One of the rarest mammals in the world, a black rhino, was just born in broad daylight at a zoo in England, and the footage is breathtaking.
For such a large newborn, the female calf landed on the soft, sandy floor of its enclosure with surprising aplomb.
In a recent press release, zookeepers at Chester Zoo in Cheshire, England said the calf has barely left her mother's side since she entered the world on Sunday, November 12.
"We'd been eagerly awaiting this birth for 15 long months and, as it's quite unusual for a rhino to give birth in daylight hours, we really didn't expect it to happen right in front of us as we were going about our day," says Chester Zoo's rhino team manager, Emma Evision.
"To witness the calf safely entering the world, in front of our very own eyes, was just the most incredible privilege."
The new rhino has not yet received a name, but her mother is called Zuri. Evison says the calf is healthy, well-fed, and "very inquisitive and full of energy".

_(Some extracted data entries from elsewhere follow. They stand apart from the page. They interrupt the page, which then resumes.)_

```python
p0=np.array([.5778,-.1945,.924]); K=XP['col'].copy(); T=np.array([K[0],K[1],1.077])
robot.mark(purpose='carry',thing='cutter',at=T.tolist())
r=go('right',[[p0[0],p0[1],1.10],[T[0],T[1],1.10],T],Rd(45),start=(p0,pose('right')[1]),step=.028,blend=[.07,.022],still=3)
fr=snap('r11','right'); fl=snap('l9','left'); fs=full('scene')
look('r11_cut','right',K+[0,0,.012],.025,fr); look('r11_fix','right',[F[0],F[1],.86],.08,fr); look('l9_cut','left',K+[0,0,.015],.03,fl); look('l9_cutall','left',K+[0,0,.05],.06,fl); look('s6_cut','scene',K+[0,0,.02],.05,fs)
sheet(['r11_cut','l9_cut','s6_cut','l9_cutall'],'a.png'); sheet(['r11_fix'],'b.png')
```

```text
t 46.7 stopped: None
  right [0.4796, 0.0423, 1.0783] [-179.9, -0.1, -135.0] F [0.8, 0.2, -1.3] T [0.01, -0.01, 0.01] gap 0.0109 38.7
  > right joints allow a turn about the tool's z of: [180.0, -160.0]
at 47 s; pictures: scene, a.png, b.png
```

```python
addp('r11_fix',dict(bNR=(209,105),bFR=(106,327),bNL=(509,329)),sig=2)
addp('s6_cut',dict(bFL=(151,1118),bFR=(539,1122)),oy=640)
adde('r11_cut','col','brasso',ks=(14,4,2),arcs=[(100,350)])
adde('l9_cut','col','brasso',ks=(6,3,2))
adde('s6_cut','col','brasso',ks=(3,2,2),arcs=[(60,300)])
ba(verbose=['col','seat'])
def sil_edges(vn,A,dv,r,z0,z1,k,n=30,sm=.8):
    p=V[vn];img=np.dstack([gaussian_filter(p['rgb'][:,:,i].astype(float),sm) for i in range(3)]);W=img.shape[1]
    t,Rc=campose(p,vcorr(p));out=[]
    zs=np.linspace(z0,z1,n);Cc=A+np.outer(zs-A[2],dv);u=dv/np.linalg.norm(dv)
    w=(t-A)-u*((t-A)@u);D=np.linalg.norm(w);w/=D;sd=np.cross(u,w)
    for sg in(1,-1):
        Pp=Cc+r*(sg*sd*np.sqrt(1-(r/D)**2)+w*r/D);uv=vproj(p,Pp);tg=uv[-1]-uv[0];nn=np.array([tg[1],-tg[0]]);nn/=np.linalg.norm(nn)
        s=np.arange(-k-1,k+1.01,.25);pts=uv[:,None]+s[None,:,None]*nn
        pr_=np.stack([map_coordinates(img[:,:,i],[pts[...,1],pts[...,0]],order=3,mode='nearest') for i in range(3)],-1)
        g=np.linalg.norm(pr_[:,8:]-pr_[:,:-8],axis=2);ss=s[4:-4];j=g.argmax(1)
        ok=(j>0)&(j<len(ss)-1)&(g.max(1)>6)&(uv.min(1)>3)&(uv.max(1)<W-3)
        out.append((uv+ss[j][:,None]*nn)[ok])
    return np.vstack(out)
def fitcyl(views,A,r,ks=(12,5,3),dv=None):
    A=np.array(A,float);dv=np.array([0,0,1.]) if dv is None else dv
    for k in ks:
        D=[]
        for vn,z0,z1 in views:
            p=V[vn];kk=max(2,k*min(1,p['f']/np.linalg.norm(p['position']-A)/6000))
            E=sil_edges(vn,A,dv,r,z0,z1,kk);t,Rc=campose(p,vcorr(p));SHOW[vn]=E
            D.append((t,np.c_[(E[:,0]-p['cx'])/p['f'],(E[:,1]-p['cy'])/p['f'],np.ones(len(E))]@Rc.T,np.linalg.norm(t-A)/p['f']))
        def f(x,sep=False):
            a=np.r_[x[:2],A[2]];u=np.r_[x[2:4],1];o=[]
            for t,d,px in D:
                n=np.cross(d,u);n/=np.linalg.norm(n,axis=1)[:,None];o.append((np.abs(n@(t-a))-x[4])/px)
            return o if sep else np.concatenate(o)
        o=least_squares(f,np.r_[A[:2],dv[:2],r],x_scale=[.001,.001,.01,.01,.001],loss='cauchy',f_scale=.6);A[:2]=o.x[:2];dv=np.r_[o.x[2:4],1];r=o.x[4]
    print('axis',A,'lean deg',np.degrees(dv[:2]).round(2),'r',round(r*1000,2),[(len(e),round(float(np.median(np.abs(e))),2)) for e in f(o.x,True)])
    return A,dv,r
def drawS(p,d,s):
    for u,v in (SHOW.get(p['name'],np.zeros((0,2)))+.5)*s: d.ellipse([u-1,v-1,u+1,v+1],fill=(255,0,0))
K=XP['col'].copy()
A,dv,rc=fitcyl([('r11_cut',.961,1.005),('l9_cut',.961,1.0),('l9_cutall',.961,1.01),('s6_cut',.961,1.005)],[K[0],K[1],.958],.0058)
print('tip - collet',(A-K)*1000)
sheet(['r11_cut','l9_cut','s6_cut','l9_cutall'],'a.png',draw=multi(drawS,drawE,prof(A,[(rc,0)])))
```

Her species as a whole, however, is suffering. Black rhinos (Diceros bicornis) in Africa once used to number in the tens of thousands, and yet today, there are only around 6,500 individuals left in the wild.
Several subspecies have already gone extinct, and most of those that still exist are critically endangered due to ongoing poaching and habitat loss.
Only recently were eastern black rhinos (Diceros bicornis michaeli) pulled back from the brink of extinction.
This is the subspecies that Zuri and her calf belong to.
"Sadly this is a species that, for more than a century, has been hunted down and poached for its horn before being sold on the illegal wildlife markets," says Evison.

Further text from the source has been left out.